21 The presence of these factors in combination is relevant to the appellant's mens rea, the degree of premeditation and to the overall assessment of the appellant's moral culpability. There is much force in Ms Dixon's submission that his Honour's characterisation of this murder indicated that these factors had not been given sufficient weight. That is to say that the sequelae of the assault upon the appellant, his fragile psychological state, his medication dependency and the effects of alcohol and drugs did not warrant the crime being placed in the upper range of sentences for this serious offence.
22 Although it is often stated that comparison with the sentences imposed in other cases will be of limited assistance in arriving at a just sentence because each sentence necessarily involves a unique synthesis of objective and subjective factors relevant to the crime and the offender, courts may derive some assistance from them and from sentencing statistics[4] in determining where within a range of sentences a particular case should be placed.[5]
23 Even the most cursory examination of the type of cases which generally attract sentences of this order reveals that they are reserved for cases such as double or multiple killings, contract executions, killings within the context of organised crime, killings attended by extended aggravating circumstances such as torture of the victim by mutilation or defilement of the corpse, carefully planned and calculated killings motivated by avarice or killings involving substantial connected criminality.
24 The appellant's conduct, though objectively very serious, did not justify the suggestion made by the prosecutor on the plea that it was a case that could have warranted the imposition of a life sentence. It was not conduct which should be placed in the category of offences which attract sentences at the higher end of the range for the offence of murder. None of the cases referred to by the prosecutor during the plea would explain why a sentence of this order should have been imposed.[6]

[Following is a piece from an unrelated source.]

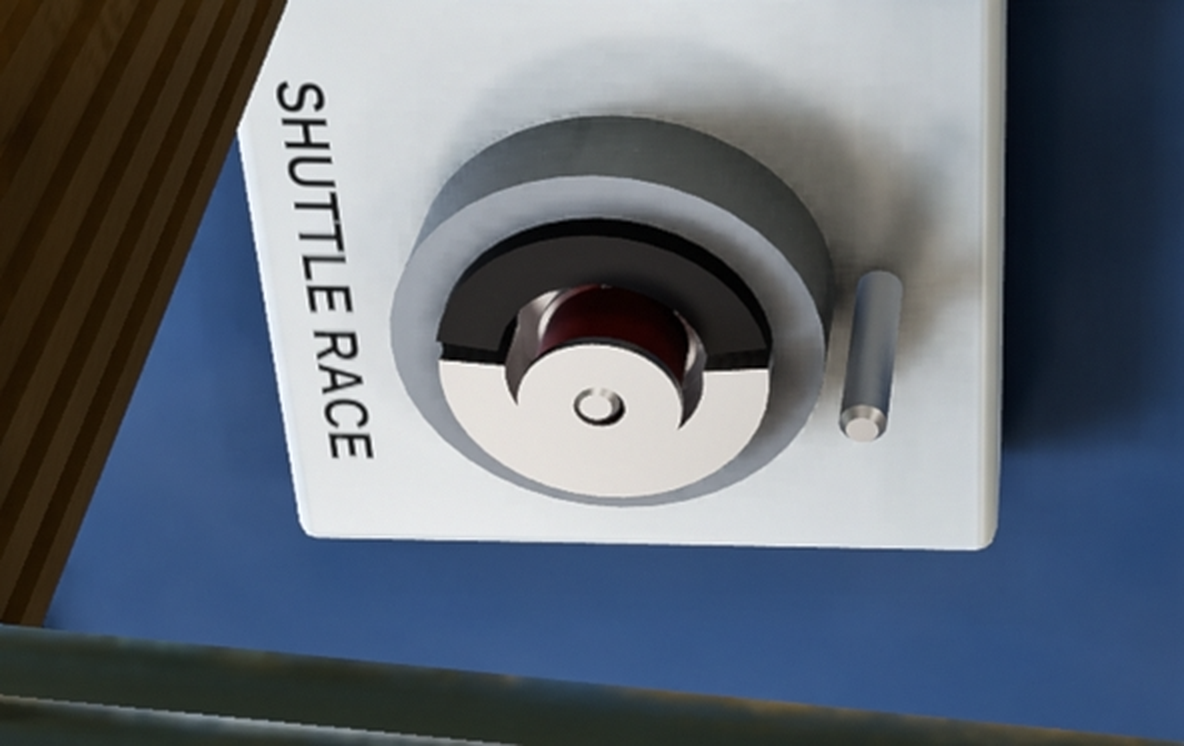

25 Ms Dixon further submitted that the sentence was manifestly excessive as it did not reflect the appellant's plea of guilty, his co-operation with the police and his remorse. His plea of guilty and co-operation with investigating police entitled the appellant to a substantial discount in the sentence which would otherwise have been imposed, not only because his conduct in pleading guilty and confessing was of significant utilitarian value,[7] but because it demonstrated significant remorse. Counsel relied upon the fact that the appellant had made full admissions in which he indicated his remorse. In the psychological assessment by Mr Joblin, he reported that the appellant showed a high degree of conscience over his conduct. Because of the appellant's plea of guilty at the committal hearing and his co-operation, the appellant came to be sentenced a little over four months after the commission of his crime.
26 The use of a shotgun by the appellant with the intent to kill is a serious example of the dreadful offence of murder. It merits the imposition of a very substantial term of imprisonment. That said, the appellant's plea of guilty, his remorse, his unfortunate background, his personality disorder and the psychological effects of the assault in 2003 when taken into account lead me, unhesitatingly, to conclude that the sentence was manifestly excessive. The sentence imposed, in my view, did not reflect the weight which should have been afforded to these considerations and may also be explicable because of the submission advanced on behalf of the prosecution on the plea.
27 I would therefore allow the appeal and re-sentence the appellant to a term of imprisonment of 23 years. I would fix a non-parole period of 18 years.